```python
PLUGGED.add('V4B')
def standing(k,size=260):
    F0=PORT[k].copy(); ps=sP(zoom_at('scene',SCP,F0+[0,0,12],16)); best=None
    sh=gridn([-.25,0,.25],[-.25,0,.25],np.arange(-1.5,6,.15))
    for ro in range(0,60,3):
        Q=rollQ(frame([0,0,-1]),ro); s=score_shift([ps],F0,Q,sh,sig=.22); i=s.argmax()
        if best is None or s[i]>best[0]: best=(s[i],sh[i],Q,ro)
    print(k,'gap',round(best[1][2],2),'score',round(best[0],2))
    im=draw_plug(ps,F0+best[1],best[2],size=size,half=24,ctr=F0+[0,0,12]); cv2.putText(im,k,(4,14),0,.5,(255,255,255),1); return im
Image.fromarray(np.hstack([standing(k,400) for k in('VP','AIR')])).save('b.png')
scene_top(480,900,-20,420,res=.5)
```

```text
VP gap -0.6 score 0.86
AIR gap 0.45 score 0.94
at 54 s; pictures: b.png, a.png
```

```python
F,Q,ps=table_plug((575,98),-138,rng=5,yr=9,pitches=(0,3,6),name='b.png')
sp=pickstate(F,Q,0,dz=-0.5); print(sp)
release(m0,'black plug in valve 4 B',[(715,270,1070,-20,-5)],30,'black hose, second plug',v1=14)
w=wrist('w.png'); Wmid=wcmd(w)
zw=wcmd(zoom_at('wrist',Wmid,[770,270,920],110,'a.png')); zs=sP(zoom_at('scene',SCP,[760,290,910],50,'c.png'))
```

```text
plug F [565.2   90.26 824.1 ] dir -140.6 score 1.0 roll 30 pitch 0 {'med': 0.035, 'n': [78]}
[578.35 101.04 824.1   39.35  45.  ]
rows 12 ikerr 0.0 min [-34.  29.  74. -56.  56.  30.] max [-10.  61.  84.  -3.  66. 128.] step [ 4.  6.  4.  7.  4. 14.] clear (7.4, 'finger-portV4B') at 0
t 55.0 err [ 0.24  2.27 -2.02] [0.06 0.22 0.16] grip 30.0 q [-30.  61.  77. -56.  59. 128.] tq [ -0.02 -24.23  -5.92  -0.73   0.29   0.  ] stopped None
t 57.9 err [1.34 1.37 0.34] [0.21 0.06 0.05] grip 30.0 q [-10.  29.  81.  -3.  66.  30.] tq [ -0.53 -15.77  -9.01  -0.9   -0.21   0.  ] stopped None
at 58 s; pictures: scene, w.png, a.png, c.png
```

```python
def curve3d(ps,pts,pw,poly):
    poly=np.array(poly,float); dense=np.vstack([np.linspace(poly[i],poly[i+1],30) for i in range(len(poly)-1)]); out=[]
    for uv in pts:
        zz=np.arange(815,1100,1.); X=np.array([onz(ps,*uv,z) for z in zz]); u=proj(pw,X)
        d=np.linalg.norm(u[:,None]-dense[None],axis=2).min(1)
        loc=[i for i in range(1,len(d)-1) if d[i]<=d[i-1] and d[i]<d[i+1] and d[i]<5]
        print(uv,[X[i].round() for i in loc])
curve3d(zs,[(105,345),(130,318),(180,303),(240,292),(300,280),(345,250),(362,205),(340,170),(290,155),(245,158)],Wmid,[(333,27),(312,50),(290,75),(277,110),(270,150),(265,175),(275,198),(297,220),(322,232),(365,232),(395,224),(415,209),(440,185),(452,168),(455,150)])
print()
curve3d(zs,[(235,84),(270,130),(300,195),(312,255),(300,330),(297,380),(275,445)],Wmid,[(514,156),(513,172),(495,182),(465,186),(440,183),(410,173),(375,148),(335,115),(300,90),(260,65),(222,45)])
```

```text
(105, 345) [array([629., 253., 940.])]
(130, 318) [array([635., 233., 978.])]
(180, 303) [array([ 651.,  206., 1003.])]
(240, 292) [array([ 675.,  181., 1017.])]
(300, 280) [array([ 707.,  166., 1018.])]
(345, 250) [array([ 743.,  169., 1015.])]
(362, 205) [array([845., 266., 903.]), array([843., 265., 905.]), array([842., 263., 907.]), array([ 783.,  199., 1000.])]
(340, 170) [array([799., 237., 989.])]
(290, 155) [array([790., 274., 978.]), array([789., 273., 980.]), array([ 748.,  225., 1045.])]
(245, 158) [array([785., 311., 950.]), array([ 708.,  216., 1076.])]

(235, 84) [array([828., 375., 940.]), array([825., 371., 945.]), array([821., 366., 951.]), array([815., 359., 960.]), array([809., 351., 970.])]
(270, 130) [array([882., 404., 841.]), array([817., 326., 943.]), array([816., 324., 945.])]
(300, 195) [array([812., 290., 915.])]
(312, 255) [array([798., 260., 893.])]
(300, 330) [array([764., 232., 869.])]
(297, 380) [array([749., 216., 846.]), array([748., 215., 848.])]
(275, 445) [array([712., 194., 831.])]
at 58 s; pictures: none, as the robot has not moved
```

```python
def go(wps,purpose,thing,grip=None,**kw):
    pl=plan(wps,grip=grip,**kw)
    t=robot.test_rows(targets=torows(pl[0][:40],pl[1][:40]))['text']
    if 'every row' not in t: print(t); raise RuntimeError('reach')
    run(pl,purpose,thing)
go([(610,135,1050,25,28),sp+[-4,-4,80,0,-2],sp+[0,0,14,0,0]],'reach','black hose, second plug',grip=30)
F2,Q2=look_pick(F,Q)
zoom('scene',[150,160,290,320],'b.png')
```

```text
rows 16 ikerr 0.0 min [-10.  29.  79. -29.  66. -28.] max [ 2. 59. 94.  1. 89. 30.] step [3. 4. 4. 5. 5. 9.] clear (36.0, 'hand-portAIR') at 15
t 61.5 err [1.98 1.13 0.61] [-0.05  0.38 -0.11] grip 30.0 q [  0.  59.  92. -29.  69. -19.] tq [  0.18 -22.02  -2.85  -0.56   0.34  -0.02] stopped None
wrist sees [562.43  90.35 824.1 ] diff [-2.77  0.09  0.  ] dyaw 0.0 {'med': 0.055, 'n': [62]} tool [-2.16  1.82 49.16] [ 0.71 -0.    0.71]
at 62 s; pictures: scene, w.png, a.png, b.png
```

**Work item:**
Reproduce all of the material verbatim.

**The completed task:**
```python
PLUGGED.add('V4B')
def standing(k,size=260):
    F0=PORT[k].copy(); ps=sP(zoom_at('scene',SCP,F0+[0,0,12],16)); best=None
    sh=gridn([-.25,0,.25],[-.25,0,.25],np.arange(-1.5,6,.15))
    for ro in range(0,60,3):
        Q=rollQ(frame([0,0,-1]),ro); s=score_shift([ps],F0,Q,sh,sig=.22); i=s.argmax()
        if best is None or s[i]>best[0]: best=(s[i],sh[i],Q,ro)
    print(k,'gap',round(best[1][2],2),'score',round(best[0],2))
    im=draw_plug(ps,F0+best[1],best[2],size=size,half=24,ctr=F0+[0,0,12]); cv2.putText(im,k,(4,14),0,.5,(255,255,255),1); return im
Image.fromarray(np.hstack([standing(k,400) for k in('VP','AIR')])).save('b.png')
scene_top(480,900,-20,420,res=.5)
```

```text
VP gap -0.6 score 0.86
AIR gap 0.45 score 0.94
at 54 s; pictures: b.png, a.png
```

```python
F,Q,ps=table_plug((575,98),-138,rng=5,yr=9,pitches=(0,3,6),name='b.png')
sp=pickstate(F,Q,0,dz=-0.5); print(sp)
release(m0,'black plug in valve 4 B',[(715,270,1070,-20,-5)],30,'black hose, second plug',v1=14)
w=wrist('w.png'); Wmid=wcmd(w)
zw=wcmd(zoom_at('wrist',Wmid,[770,270,920],110,'a.png')); zs=sP(zoom_at('scene',SCP,[760,290,910],50,'c.png'))
```

```text
plug F [565.2   90.26 824.1 ] dir -140.6 score 1.0 roll 30 pitch 0 {'med': 0.035, 'n': [78]}
[578.35 101.04 824.1   39.35  45.  ]
rows 12 ikerr 0.0 min [-34.  29.  74. -56.  56.  30.] max [-10.  61.  84.  -3.  66. 128.] step [ 4.  6.  4.  7.  4. 14.] clear (7.4, 'finger-portV4B') at 0
t 55.0 err [ 0.24  2.27 -2.02] [0.06 0.22 0.16] grip 30.0 q [-30.  61.  77. -56.  59. 128.] tq [ -0.02 -24.23  -5.92  -0.73   0.29   0.  ] stopped None
t 57.9 err [1.34 1.37 0.34] [0.21 0.06 0.05] grip 30.0 q [-10.  29.  81.  -3.  66.  30.] tq [ -0.53 -15.77  -9.01  -0.9   -0.21   0.  ] stopped None
at 58 s; pictures: scene, w.png, a.png, c.png
```

```python
def curve3d(ps,pts,pw,poly):
    poly=np.array(poly,float); dense=np.vstack([np.linspace(poly[i],poly[i+1],30) for i in range(len(poly)-1)]); out=[]
    for uv in pts:
        zz=np.arange(815,1100,1.); X=np.array([onz(ps,*uv,z) for z in zz]); u=proj(pw,X)
        d=np.linalg.norm(u[:,None]-dense[None],axis=2).min(1)
        loc=[i for i in range(1,len(d)-1) if d[i]<=d[i-1] and d[i]<d[i+1] and d[i]<5]
        print(uv,[X[i].round() for i in loc])
curve3d(zs,[(105,345),(130,318),(180,303),(240,292),(300,280),(345,250),(362,205),(340,170),(290,155),(245,158)],Wmid,[(333,27),(312,50),(290,75),(277,110),(270,150),(265,175),(275,198),(297,220),(322,232),(365,232),(395,224),(415,209),(440,185),(452,168),(455,150)])
print()
curve3d(zs,[(235,84),(270,130),(300,195),(312,255),(300,330),(297,380),(275,445)],Wmid,[(514,156),(513,172),(495,182),(465,186),(440,183),(410,173),(375,148),(335,115),(300,90),(260,65),(222,45)])
```

```text
(105, 345) [array([629., 253., 940.])]
(130, 318) [array([635., 233., 978.])]
(180, 303) [array([ 651.,  206., 1003.])]
(240, 292) [array([ 675.,  181., 1017.])]
(300, 280) [array([ 707.,  166., 1018.])]
(345, 250) [array([ 743.,  169., 1015.])]
(362, 205) [array([845., 266., 903.]), array([843., 265., 905.]), array([842., 263., 907.]), array([ 783.,  199., 1000.])]
(340, 170) [array([799., 237., 989.])]
(290, 155) [array([790., 274., 978.]), array([789., 273., 980.]), array([ 748.,  225., 1045.])]
(245, 158) [array([785., 311., 950.]), array([ 708.,  216., 1076.])]

(235, 84) [array([828., 375., 940.]), array([825., 371., 945.]), array([821., 366., 951.]), array([815., 359., 960.]), array([809., 351., 970.])]
(270, 130) [array([882., 404., 841.]), array([817., 326., 943.]), array([816., 324., 945.])]
(300, 195) [array([812., 290., 915.])]
(312, 255) [array([798., 260., 893.])]
(300, 330) [array([764., 232., 869.])]
(297, 380) [array([749., 216., 846.]), array([748., 215., 848.])]
(275, 445) [array([712., 194., 831.])]
at 58 s; pictures: none, as the robot has not moved
```

```python
def go(wps,purpose,thing,grip=None,**kw):
    pl=plan(wps,grip=grip,**kw)
    t=robot.test_rows(targets=torows(pl[0][:40],pl[1][:40]))['text']
    if 'every row' not in t: print(t); raise RuntimeError('reach')
    run(pl,purpose,thing)
go([(610,135,1050,25,28),sp+[-4,-4,80,0,-2],sp+[0,0,14,0,0]],'reach','black hose, second plug',grip=30)
F2,Q2=look_pick(F,Q)
zoom('scene',[150,160,290,320],'b.png')
```

```text
rows 16 ikerr 0.0 min [-10.  29.  79. -29.  66. -28.] max [ 2. 59. 94.  1. 89. 30.] step [3. 4. 4. 5. 5. 9.] clear (36.0, 'hand-portAIR') at 15
t 61.5 err [1.98 1.13 0.61] [-0.05  0.38 -0.11] grip 30.0 q [  0.  59.  92. -29.  69. -19.] tq [  0.18 -22.02  -2.85  -0.56   0.34  -0.02] stopped None
wrist sees [562.43  90.35 824.1 ] diff [-2.77  0.09  0.  ] dyaw 0.0 {'med': 0.055, 'n': [62]} tool [-2.16  1.82 49.16] [ 0.71 -0.    0.71]
at 62 s; pictures: scene, w.png, a.png, b.png
```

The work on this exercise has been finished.